Strawberry Banana Cheesecake (Light or Full Fat Versions)
- Ready In:
- 1hr 40mins
- Ingredients:
- 11
- Yields:
-
1 Cheesecake
- Serves:
- 10
ingredients
-
CRUST
- 1 1⁄4 cups graham cracker crumbs
- 1 1⁄2 tablespoons melted butter
- 1 1⁄2 tablespoons liquid honey
-
STRAWBERRY and BANANA
- 2 (10 ounce) packages frozen strawberries, thawed and drained
- 1⁄4 - 1⁄3 cup sugar (to your preference)
- 1 tablespoon cornstarch
- 2 bananas
-
CAKE
- 3 (8 ounce) packages light cream cheese or (8 ounce) packages cream cheese, softened
- 1 (14 ounce) can low fat sweetened condensed milk or (14 ounce) can regular sweetened condensed milk
- 1⁄4 cup lemon juice
- 3 large eggs
directions
-
FOR CRUST:
- Put crumbs, melted butter, and honey in food processor and process until smooth.
- Spray 9-inch spring-form pan with cooking spray and press crumbs in pan.
- Bake at 350 for 10 minutes or until edges feel firm and dry.
- Set aside until cool to the touch.
-
FOR STRAWBERRIES/BANANAS:
- In a food processor, combine strawberries, sugar, and cornstarch; cover and process until smooth.
- Pour into a saucepan; bring to a boil on medium-low.
- Boil and stir for 2 minutes.
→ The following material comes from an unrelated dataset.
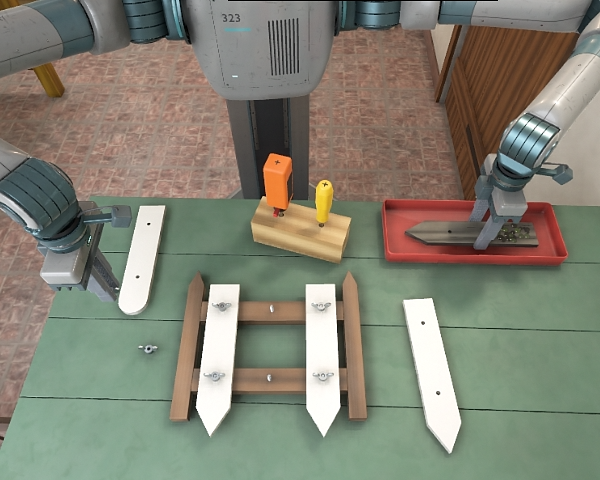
Cover sauce and refridgerate until needed.
- Cut two bananas into even slices, and set aside.
-
FOR CHEESCAKE:
- In a mixing bowl, beat cream cheese until light and fluffy.
- Gradually beat in condensed milk. Add lemon juice; mix well. Add eggs, beat on low until just combined.
-
FOR ASSEMBALY:
- Pour half of the cream cheese mixture over crust.
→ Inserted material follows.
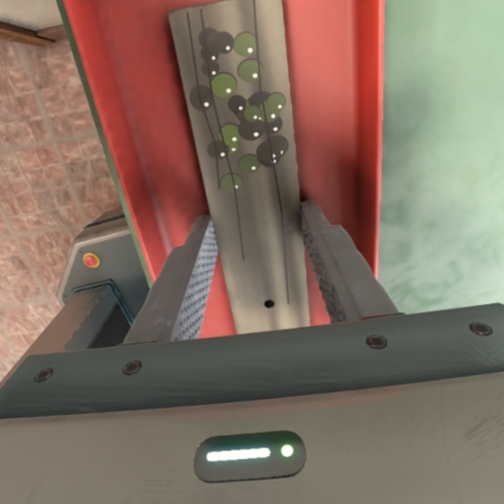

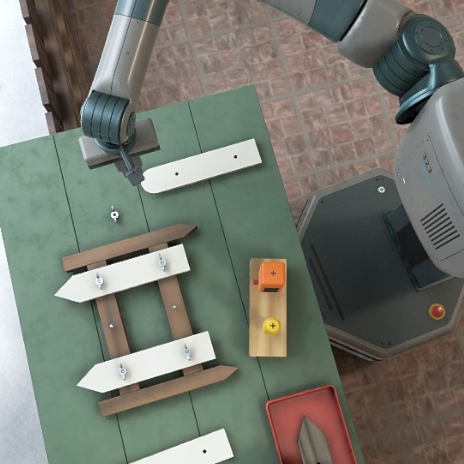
- using 1/2 teaspoonfulls, carefully drop a thin layer of strawberry sause over the first layer of cream cheese. cover with an ever layer of slices bananas. Carefully spoon remaining cream cheese mixture over sauce.
- Drop more strawberry sauce by 1/2 teaspoonfuls on top. With a butter knife, cut through top layer only to swirl strawberry sauce.
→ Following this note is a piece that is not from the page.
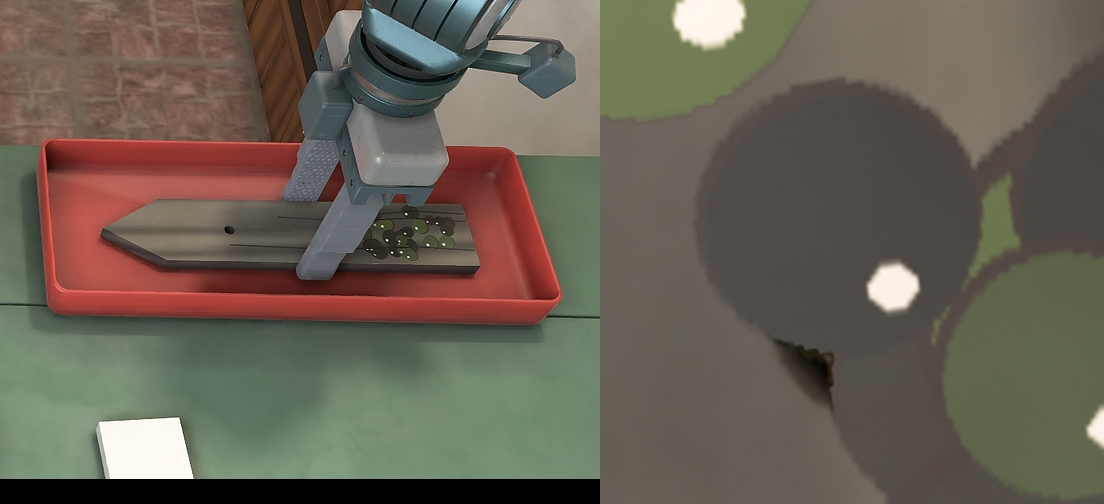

- Cover remaining strawberry sauce and refrigerate. Come serving, warm sauce in the microwave. If it has thickened excessively, add some water to make it pourable.
- Bake cheesecake at 300 degrees F for 45-50 minutes or until center is almost set. You may need to bake a touch if using the lower-fat ingrediants.
- Cool on a wire rack for 10 minutes. Carefully run a knife around edge of pan to loosen; cool 1 hour longer. Refrigerate overnight. Remove side of pan and serve with strawberry sauce.